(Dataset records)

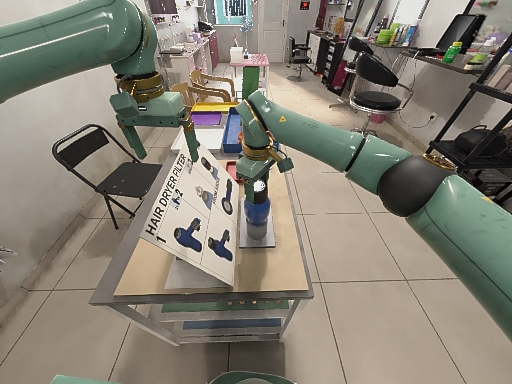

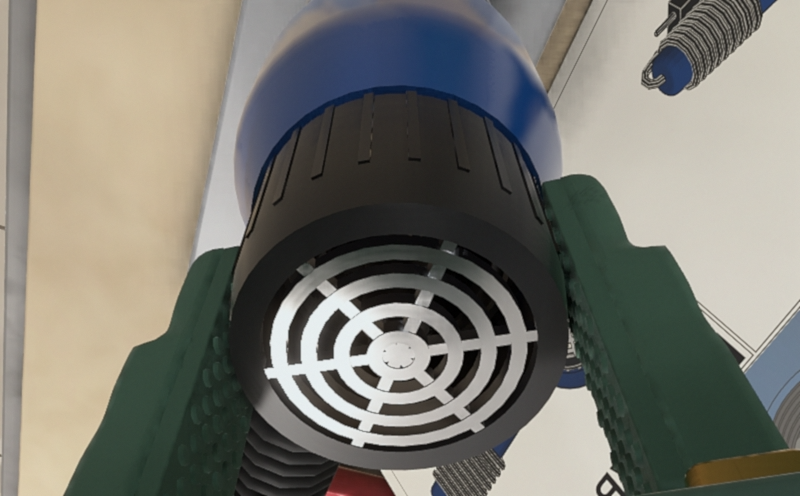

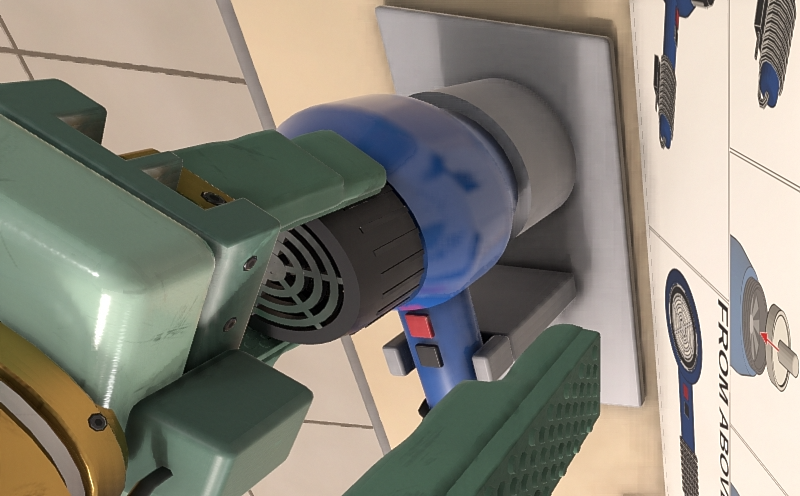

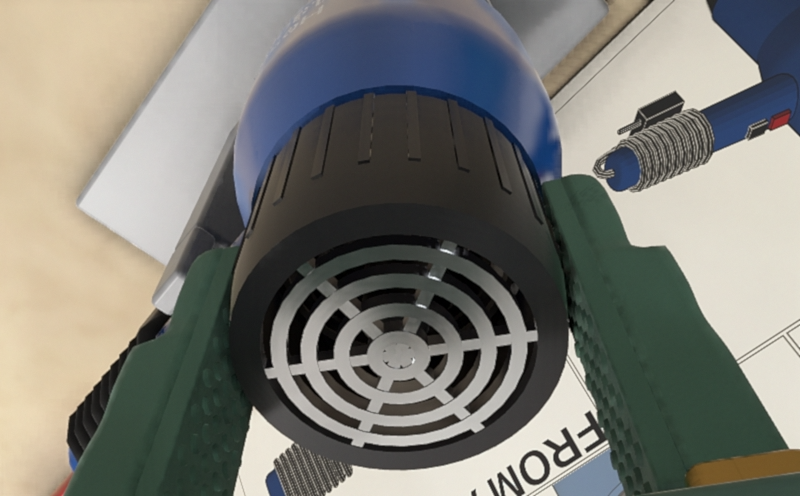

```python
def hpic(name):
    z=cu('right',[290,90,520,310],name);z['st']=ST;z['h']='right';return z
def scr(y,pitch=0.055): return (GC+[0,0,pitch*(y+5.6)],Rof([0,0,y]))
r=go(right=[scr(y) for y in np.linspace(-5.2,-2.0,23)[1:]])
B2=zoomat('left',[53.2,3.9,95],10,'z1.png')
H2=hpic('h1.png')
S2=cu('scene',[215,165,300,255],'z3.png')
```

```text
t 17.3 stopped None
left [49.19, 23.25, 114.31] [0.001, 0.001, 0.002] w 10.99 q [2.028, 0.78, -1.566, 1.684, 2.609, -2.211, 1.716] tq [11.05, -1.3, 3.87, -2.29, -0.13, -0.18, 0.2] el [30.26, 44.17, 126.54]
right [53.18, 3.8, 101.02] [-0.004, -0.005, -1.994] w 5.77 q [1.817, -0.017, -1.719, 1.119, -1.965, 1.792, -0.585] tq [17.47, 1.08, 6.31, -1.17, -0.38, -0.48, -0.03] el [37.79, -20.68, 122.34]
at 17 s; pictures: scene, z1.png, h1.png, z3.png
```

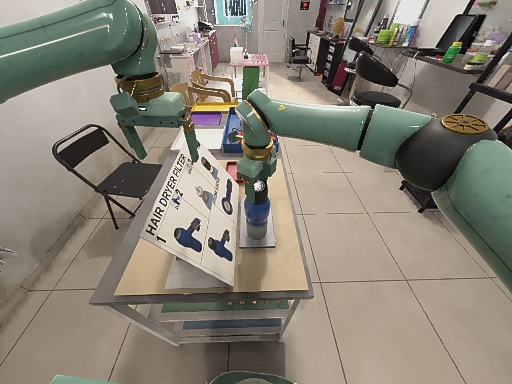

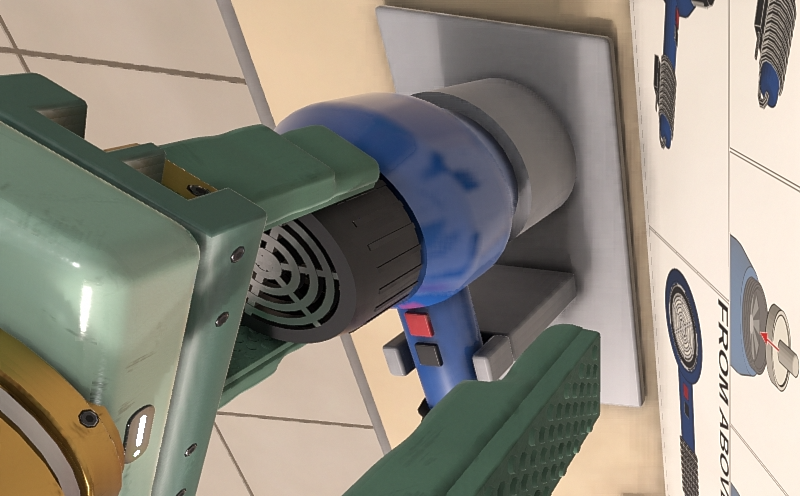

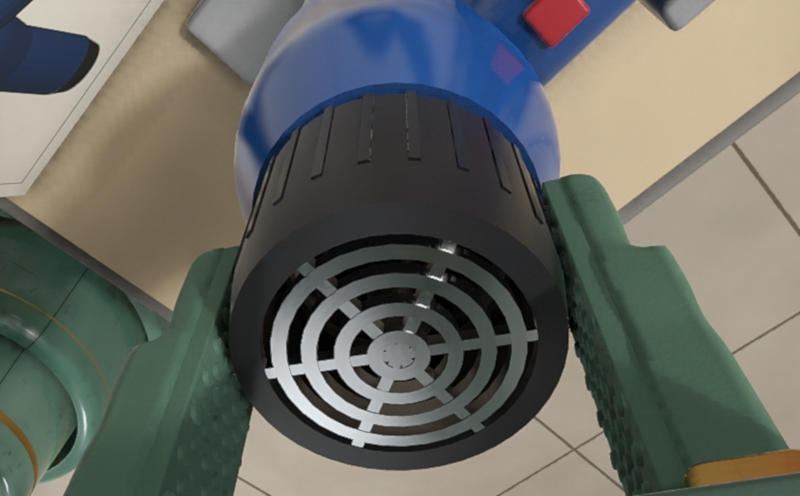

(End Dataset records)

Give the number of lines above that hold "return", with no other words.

2